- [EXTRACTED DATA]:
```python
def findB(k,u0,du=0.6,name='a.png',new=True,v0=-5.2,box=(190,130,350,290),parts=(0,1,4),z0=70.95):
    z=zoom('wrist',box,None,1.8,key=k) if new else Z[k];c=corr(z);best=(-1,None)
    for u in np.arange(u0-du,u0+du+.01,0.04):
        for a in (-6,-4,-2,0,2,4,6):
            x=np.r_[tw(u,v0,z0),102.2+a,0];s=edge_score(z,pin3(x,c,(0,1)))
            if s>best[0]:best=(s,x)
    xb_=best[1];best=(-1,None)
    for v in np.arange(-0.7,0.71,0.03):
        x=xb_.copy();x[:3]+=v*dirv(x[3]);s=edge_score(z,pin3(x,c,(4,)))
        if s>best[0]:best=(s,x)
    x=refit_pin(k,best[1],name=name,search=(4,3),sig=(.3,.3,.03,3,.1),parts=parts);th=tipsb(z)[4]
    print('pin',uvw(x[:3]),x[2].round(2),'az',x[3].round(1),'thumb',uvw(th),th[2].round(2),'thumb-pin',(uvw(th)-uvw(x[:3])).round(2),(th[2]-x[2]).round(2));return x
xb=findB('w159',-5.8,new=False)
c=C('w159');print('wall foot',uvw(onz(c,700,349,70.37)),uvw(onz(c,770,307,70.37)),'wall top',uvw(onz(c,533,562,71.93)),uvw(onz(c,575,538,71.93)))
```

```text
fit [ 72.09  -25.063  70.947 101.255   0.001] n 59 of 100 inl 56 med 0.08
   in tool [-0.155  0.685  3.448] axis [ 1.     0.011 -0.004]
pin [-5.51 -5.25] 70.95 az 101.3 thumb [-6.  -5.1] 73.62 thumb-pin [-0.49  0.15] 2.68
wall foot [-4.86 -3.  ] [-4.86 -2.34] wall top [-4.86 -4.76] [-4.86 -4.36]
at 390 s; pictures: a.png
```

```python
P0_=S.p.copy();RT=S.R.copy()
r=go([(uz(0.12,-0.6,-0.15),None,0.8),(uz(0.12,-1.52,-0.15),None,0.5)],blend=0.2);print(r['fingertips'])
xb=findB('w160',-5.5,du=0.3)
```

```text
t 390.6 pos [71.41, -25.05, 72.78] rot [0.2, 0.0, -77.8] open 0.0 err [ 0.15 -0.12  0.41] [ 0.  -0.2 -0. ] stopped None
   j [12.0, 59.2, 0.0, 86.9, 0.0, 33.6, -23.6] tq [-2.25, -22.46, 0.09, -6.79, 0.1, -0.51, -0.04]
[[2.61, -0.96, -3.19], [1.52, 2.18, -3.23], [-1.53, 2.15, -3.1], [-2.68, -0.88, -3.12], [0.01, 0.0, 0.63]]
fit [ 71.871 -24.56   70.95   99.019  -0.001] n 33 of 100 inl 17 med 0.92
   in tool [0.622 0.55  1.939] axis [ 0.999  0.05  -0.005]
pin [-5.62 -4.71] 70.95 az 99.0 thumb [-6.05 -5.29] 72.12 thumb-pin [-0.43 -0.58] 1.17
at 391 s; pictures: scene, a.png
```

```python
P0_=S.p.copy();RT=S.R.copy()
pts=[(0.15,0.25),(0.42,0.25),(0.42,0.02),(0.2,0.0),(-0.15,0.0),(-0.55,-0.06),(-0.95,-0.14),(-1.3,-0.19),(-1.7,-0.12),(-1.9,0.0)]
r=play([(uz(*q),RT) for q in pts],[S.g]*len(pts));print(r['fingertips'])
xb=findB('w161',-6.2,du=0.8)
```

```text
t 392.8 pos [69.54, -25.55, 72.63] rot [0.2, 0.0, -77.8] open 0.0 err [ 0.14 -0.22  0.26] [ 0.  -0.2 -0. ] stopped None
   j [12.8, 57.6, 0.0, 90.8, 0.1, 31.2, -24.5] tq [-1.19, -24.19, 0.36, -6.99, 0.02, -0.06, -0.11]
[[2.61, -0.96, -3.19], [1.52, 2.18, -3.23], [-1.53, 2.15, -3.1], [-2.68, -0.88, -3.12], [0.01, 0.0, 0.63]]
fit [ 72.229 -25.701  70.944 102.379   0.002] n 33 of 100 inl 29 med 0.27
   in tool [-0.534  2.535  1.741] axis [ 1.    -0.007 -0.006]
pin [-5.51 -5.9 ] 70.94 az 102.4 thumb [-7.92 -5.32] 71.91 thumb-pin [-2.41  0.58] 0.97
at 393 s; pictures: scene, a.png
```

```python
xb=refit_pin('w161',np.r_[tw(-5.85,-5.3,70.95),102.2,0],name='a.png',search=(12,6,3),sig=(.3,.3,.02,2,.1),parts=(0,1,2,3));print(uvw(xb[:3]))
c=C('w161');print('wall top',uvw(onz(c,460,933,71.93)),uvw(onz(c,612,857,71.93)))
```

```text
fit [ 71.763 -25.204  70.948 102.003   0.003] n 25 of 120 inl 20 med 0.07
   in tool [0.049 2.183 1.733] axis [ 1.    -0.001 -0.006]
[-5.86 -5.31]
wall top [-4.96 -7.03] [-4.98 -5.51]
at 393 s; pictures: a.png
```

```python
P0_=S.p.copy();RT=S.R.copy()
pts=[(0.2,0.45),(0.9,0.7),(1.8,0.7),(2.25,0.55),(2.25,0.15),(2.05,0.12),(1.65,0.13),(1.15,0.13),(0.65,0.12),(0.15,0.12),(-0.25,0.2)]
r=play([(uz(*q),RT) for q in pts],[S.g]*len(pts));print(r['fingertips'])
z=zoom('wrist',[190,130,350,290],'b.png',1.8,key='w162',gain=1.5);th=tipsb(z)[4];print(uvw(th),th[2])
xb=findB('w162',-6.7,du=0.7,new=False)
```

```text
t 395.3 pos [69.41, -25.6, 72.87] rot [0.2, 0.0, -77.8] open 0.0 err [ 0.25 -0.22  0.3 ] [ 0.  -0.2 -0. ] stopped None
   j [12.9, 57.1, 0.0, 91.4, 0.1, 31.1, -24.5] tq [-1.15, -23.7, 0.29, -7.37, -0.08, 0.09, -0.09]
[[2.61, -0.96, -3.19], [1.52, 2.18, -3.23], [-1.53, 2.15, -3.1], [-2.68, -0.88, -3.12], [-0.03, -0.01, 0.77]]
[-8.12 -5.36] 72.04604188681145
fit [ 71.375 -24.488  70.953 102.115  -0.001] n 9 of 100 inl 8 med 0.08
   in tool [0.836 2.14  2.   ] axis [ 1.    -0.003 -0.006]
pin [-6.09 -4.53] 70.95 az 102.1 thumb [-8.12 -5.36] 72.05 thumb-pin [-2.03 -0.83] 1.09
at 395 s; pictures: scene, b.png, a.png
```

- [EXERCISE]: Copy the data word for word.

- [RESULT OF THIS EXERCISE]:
```python
def findB(k,u0,du=0.6,name='a.png',new=True,v0=-5.2,box=(190,130,350,290),parts=(0,1,4),z0=70.95):
    z=zoom('wrist',box,None,1.8,key=k) if new else Z[k];c=corr(z);best=(-1,None)
    for u in np.arange(u0-du,u0+du+.01,0.04):
        for a in (-6,-4,-2,0,2,4,6):
            x=np.r_[tw(u,v0,z0),102.2+a,0];s=edge_score(z,pin3(x,c,(0,1)))
            if s>best[0]:best=(s,x)
    xb_=best[1];best=(-1,None)
    for v in np.arange(-0.7,0.71,0.03):
        x=xb_.copy();x[:3]+=v*dirv(x[3]);s=edge_score(z,pin3(x,c,(4,)))
        if s>best[0]:best=(s,x)
    x=refit_pin(k,best[1],name=name,search=(4,3),sig=(.3,.3,.03,3,.1),parts=parts);th=tipsb(z)[4]
    print('pin',uvw(x[:3]),x[2].round(2),'az',x[3].round(1),'thumb',uvw(th),th[2].round(2),'thumb-pin',(uvw(th)-uvw(x[:3])).round(2),(th[2]-x[2]).round(2));return x
xb=findB('w159',-5.8,new=False)
c=C('w159');print('wall foot',uvw(onz(c,700,349,70.37)),uvw(onz(c,770,307,70.37)),'wall top',uvw(onz(c,533,562,71.93)),uvw(onz(c,575,538,71.93)))
```

```text
fit [ 72.09  -25.063  70.947 101.255   0.001] n 59 of 100 inl 56 med 0.08
   in tool [-0.155  0.685  3.448] axis [ 1.     0.011 -0.004]
pin [-5.51 -5.25] 70.95 az 101.3 thumb [-6.  -5.1] 73.62 thumb-pin [-0.49  0.15] 2.68
wall foot [-4.86 -3.  ] [-4.86 -2.34] wall top [-4.86 -4.76] [-4.86 -4.36]
at 390 s; pictures: a.png
```

```python
P0_=S.p.copy();RT=S.R.copy()
r=go([(uz(0.12,-0.6,-0.15),None,0.8),(uz(0.12,-1.52,-0.15),None,0.5)],blend=0.2);print(r['fingertips'])
xb=findB('w160',-5.5,du=0.3)
```

```text
t 390.6 pos [71.41, -25.05, 72.78] rot [0.2, 0.0, -77.8] open 0.0 err [ 0.15 -0.12  0.41] [ 0.  -0.2 -0. ] stopped None
   j [12.0, 59.2, 0.0, 86.9, 0.0, 33.6, -23.6] tq [-2.25, -22.46, 0.09, -6.79, 0.1, -0.51, -0.04]
[[2.61, -0.96, -3.19], [1.52, 2.18, -3.23], [-1.53, 2.15, -3.1], [-2.68, -0.88, -3.12], [0.01, 0.0, 0.63]]
fit [ 71.871 -24.56   70.95   99.019  -0.001] n 33 of 100 inl 17 med 0.92
   in tool [0.622 0.55  1.939] axis [ 0.999  0.05  -0.005]
pin [-5.62 -4.71] 70.95 az 99.0 thumb [-6.05 -5.29] 72.12 thumb-pin [-0.43 -0.58] 1.17
at 391 s; pictures: scene, a.png
```

```python
P0_=S.p.copy();RT=S.R.copy()
pts=[(0.15,0.25),(0.42,0.25),(0.42,0.02),(0.2,0.0),(-0.15,0.0),(-0.55,-0.06),(-0.95,-0.14),(-1.3,-0.19),(-1.7,-0.12),(-1.9,0.0)]
r=play([(uz(*q),RT) for q in pts],[S.g]*len(pts));print(r['fingertips'])
xb=findB('w161',-6.2,du=0.8)
```

```text
t 392.8 pos [69.54, -25.55, 72.63] rot [0.2, 0.0, -77.8] open 0.0 err [ 0.14 -0.22  0.26] [ 0.  -0.2 -0. ] stopped None
   j [12.8, 57.6, 0.0, 90.8, 0.1, 31.2, -24.5] tq [-1.19, -24.19, 0.36, -6.99, 0.02, -0.06, -0.11]
[[2.61, -0.96, -3.19], [1.52, 2.18, -3.23], [-1.53, 2.15, -3.1], [-2.68, -0.88, -3.12], [0.01, 0.0, 0.63]]
fit [ 72.229 -25.701  70.944 102.379   0.002] n 33 of 100 inl 29 med 0.27
   in tool [-0.534  2.535  1.741] axis [ 1.    -0.007 -0.006]
pin [-5.51 -5.9 ] 70.94 az 102.4 thumb [-7.92 -5.32] 71.91 thumb-pin [-2.41  0.58] 0.97
at 393 s; pictures: scene, a.png
```

```python
xb=refit_pin('w161',np.r_[tw(-5.85,-5.3,70.95),102.2,0],name='a.png',search=(12,6,3),sig=(.3,.3,.02,2,.1),parts=(0,1,2,3));print(uvw(xb[:3]))
c=C('w161');print('wall top',uvw(onz(c,460,933,71.93)),uvw(onz(c,612,857,71.93)))
```

```text
fit [ 71.763 -25.204  70.948 102.003   0.003] n 25 of 120 inl 20 med 0.07
   in tool [0.049 2.183 1.733] axis [ 1.    -0.001 -0.006]
[-5.86 -5.31]
wall top [-4.96 -7.03] [-4.98 -5.51]
at 393 s; pictures: a.png
```

```python
P0_=S.p.copy();RT=S.R.copy()
pts=[(0.2,0.45),(0.9,0.7),(1.8,0.7),(2.25,0.55),(2.25,0.15),(2.05,0.12),(1.65,0.13),(1.15,0.13),(0.65,0.12),(0.15,0.12),(-0.25,0.2)]
r=play([(uz(*q),RT) for q in pts],[S.g]*len(pts));print(r['fingertips'])
z=zoom('wrist',[190,130,350,290],'b.png',1.8,key='w162',gain=1.5);th=tipsb(z)[4];print(uvw(th),th[2])
xb=findB('w162',-6.7,du=0.7,new=False)
```

```text
t 395.3 pos [69.41, -25.6, 72.87] rot [0.2, 0.0, -77.8] open 0.0 err [ 0.25 -0.22  0.3 ] [ 0.  -0.2 -0. ] stopped None
   j [12.9, 57.1, 0.0, 91.4, 0.1, 31.1, -24.5] tq [-1.15, -23.7, 0.29, -7.37, -0.08, 0.09, -0.09]
[[2.61, -0.96, -3.19], [1.52, 2.18, -3.23], [-1.53, 2.15, -3.1], [-2.68, -0.88, -3.12], [-0.03, -0.01, 0.77]]
[-8.12 -5.36] 72.04604188681145
fit [ 71.375 -24.488  70.953 102.115  -0.001] n 9 of 100 inl 8 med 0.08
   in tool [0.836 2.14  2.   ] axis [ 1.    -0.003 -0.006]
pin [-6.09 -4.53] 70.95 az 102.1 thumb [-8.12 -5.36] 72.05 thumb-pin [-2.03 -0.83] 1.09
at 395 s; pictures: scene, b.png, a.png
```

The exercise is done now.